Friday, September 4th, 2015

By Benjamin Katzeff Silberstein

The forestry campaign that Kim Jong-un launched in a speech earlier this year continues. According to a new brief by IFES, North Korean state media has criticized certain nurseries for poor management.

North Korea has once again come out on broadcast television criticizing the poor management of tree nurseries at some of its Forest Management Centers. This public criticism of the forest restoration effort comes after the emergence of Kim Jong Un’s sister, Kim Yeo Jong, as an influential figure in the Department of Propaganda and Agitation.

On August 26, 2015, Korean Central Television (KCTV) aired a program entitled, Let’s Go Forward in Patriotism and Strength in the Forest Restoration Battle. The broadcast criticized several Forest Management Centers, including one in North Hwanghae Province’s Songnim. “They set up sun shades carelessly and then do not even water saplings properly. As a result saplings have become withered and yellow,” the program alleged.

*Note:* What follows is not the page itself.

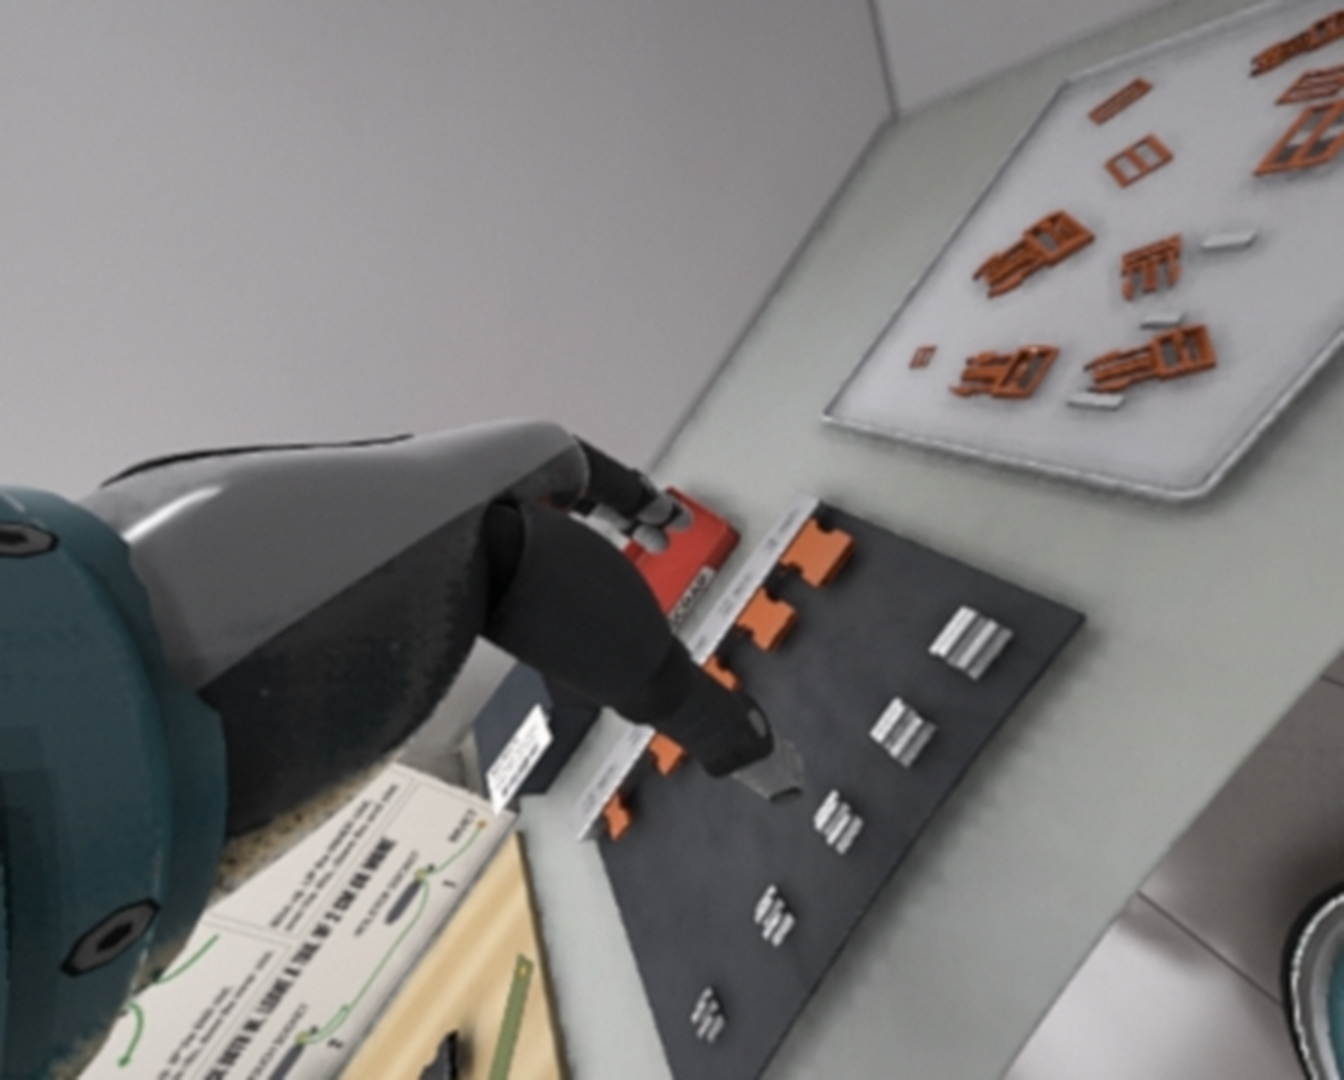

The broadcast went on to a scathing critique of the tree nursery’s poor management: “The spraying equipment also does not properly work […] No more than 30% of the trees are alive […] The soil is overgrown with weeds […] One of the trees still has not sprouted.”

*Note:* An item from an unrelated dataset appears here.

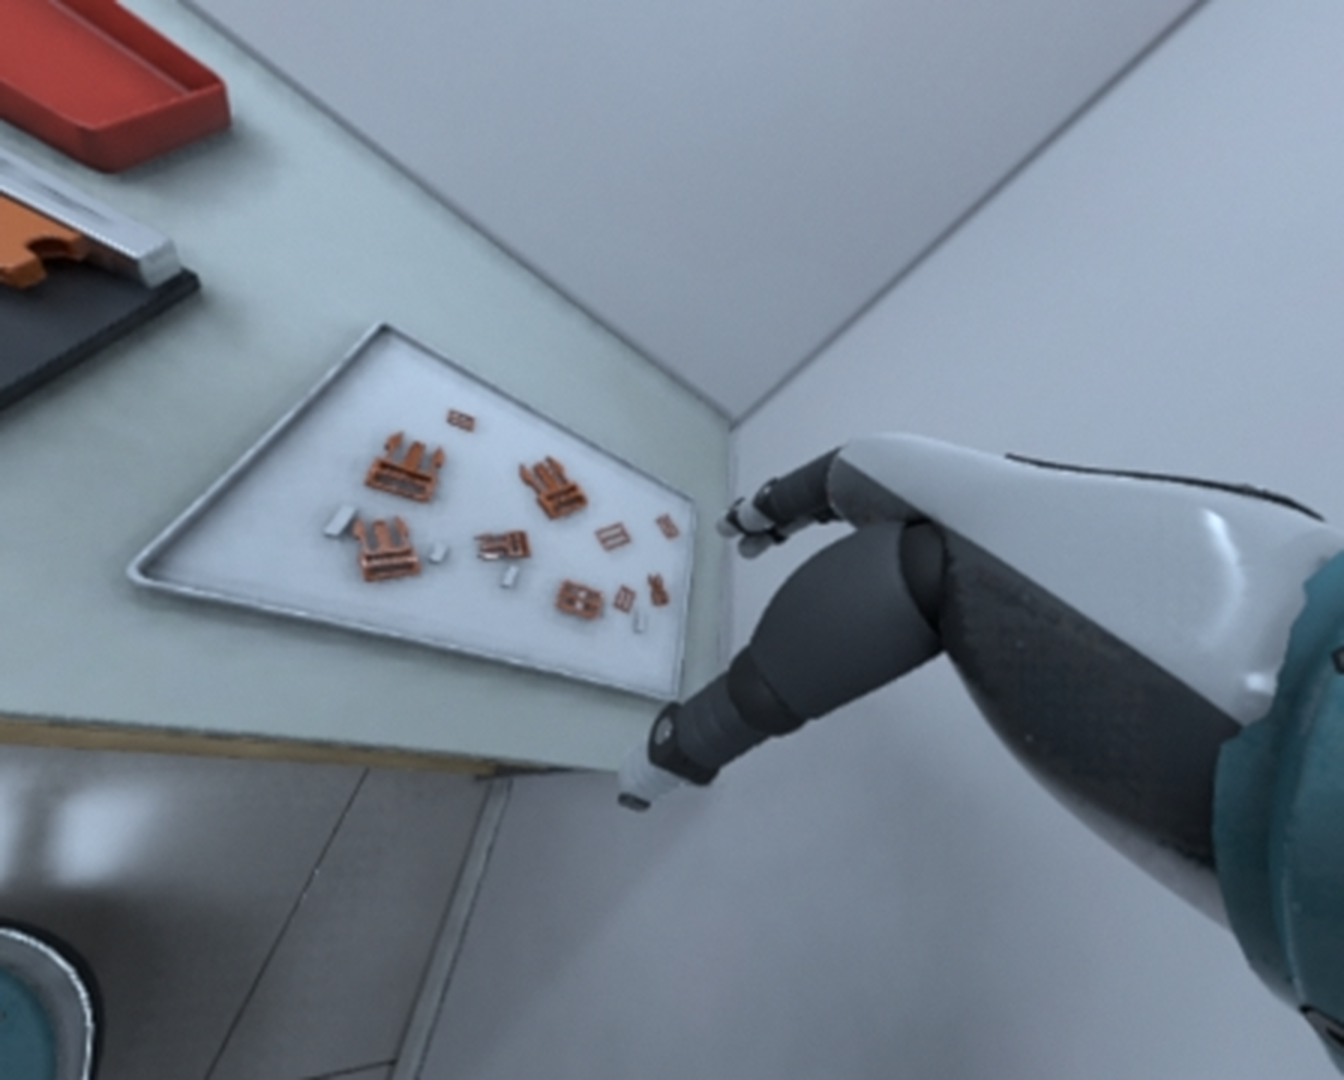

It also condemned the management of the Kangdong County tree nursery. “Because they do not properly conduct fertilizer management and also do not follow water guarantee measures, the saplings turn yellow and wither away. In the vegetable gardens there is so much seaweed that it is difficult to tell whether they are fields of saplings or meadows.”

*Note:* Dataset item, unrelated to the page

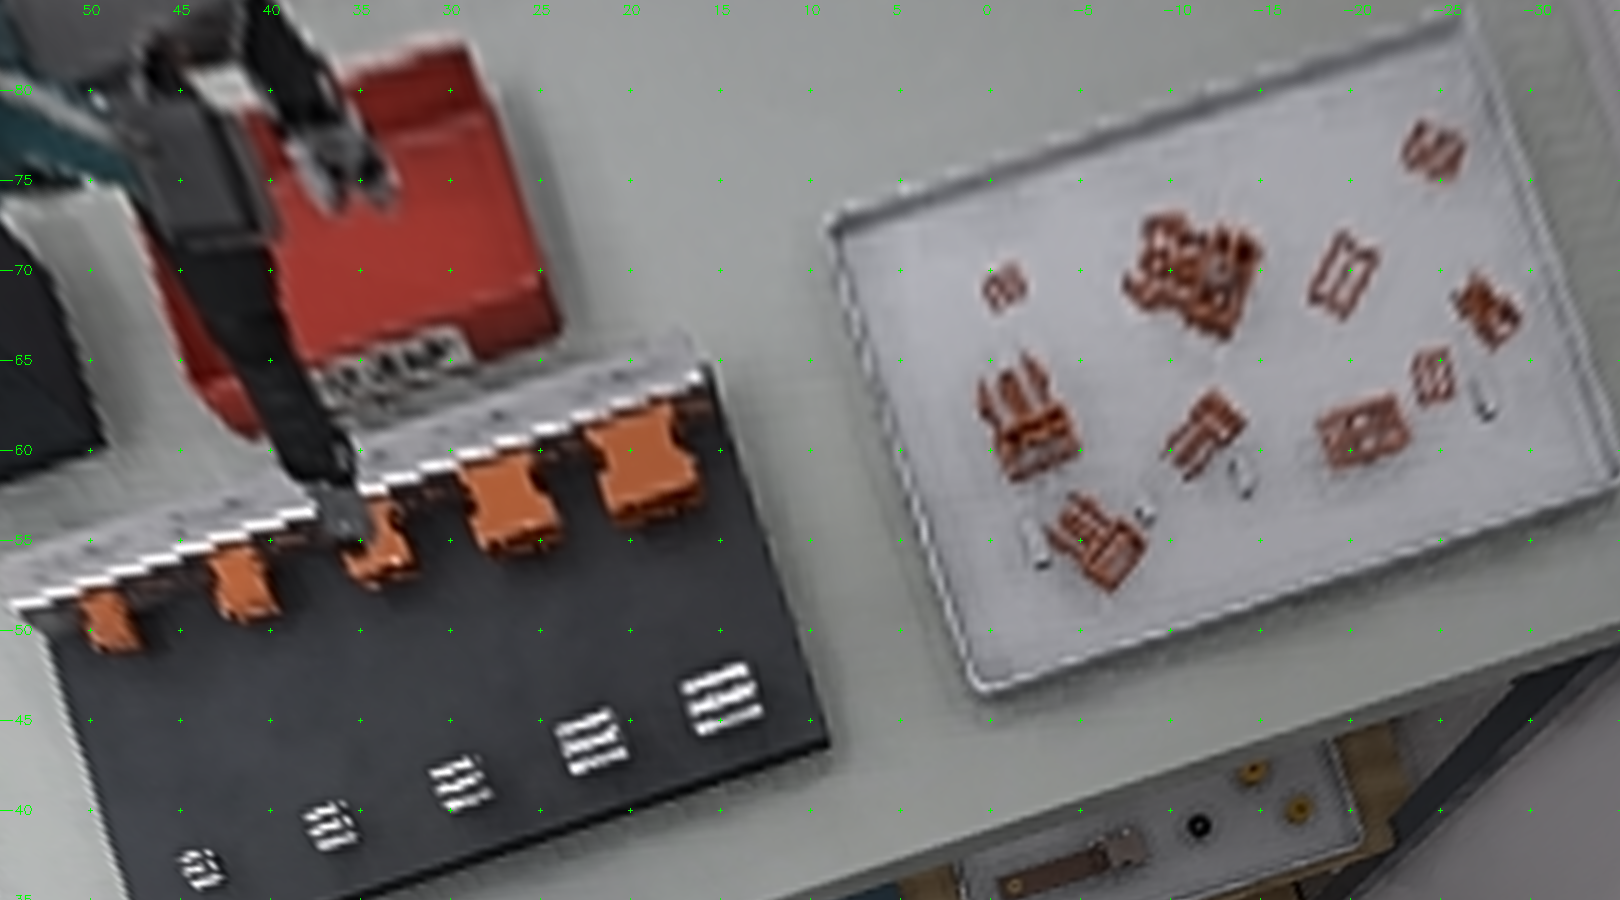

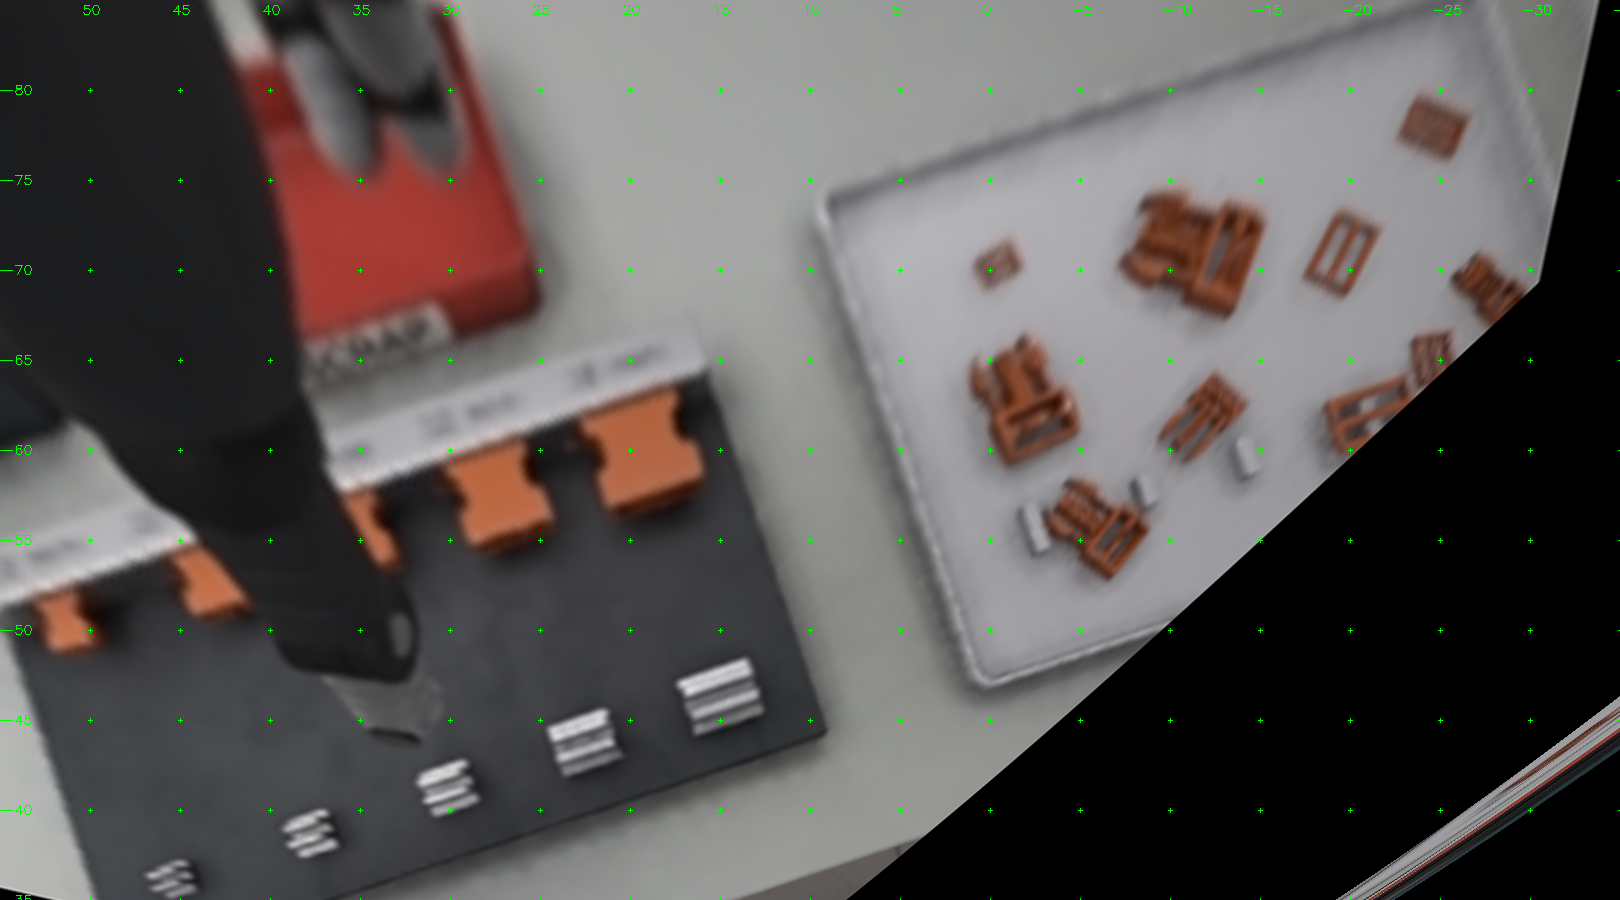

“The fact that saplings can not grow properly is not due to unfavorable climate conditions but the defeatist and ‘non-owner’ work attitudes of the Forest Management Center workers and tree nursery work groups, who half-heartedly do their work and quit,” the broadcast added.

It went on to say, “When the workers use their heads creatively and engage in the work enterprisingly, great results are achieved in the expansion of the country’s permanent assets […] If all combatants in the forest restoration work sincerely, the Party’s forest restoration plans will be moved forward.”

One could of course argue that the issues described might result from the disconnect between political orders and constraints on the ground. For example, it has been reported that tree species that would suit local conditions in certain parts of the country would take at least three years to produce, but that the central government authorities want things to proceed immediately anyway. I am no forestry expert but it seems like a difficult task for even the most stern of political orders to make trees grow properly in the wrong conditions.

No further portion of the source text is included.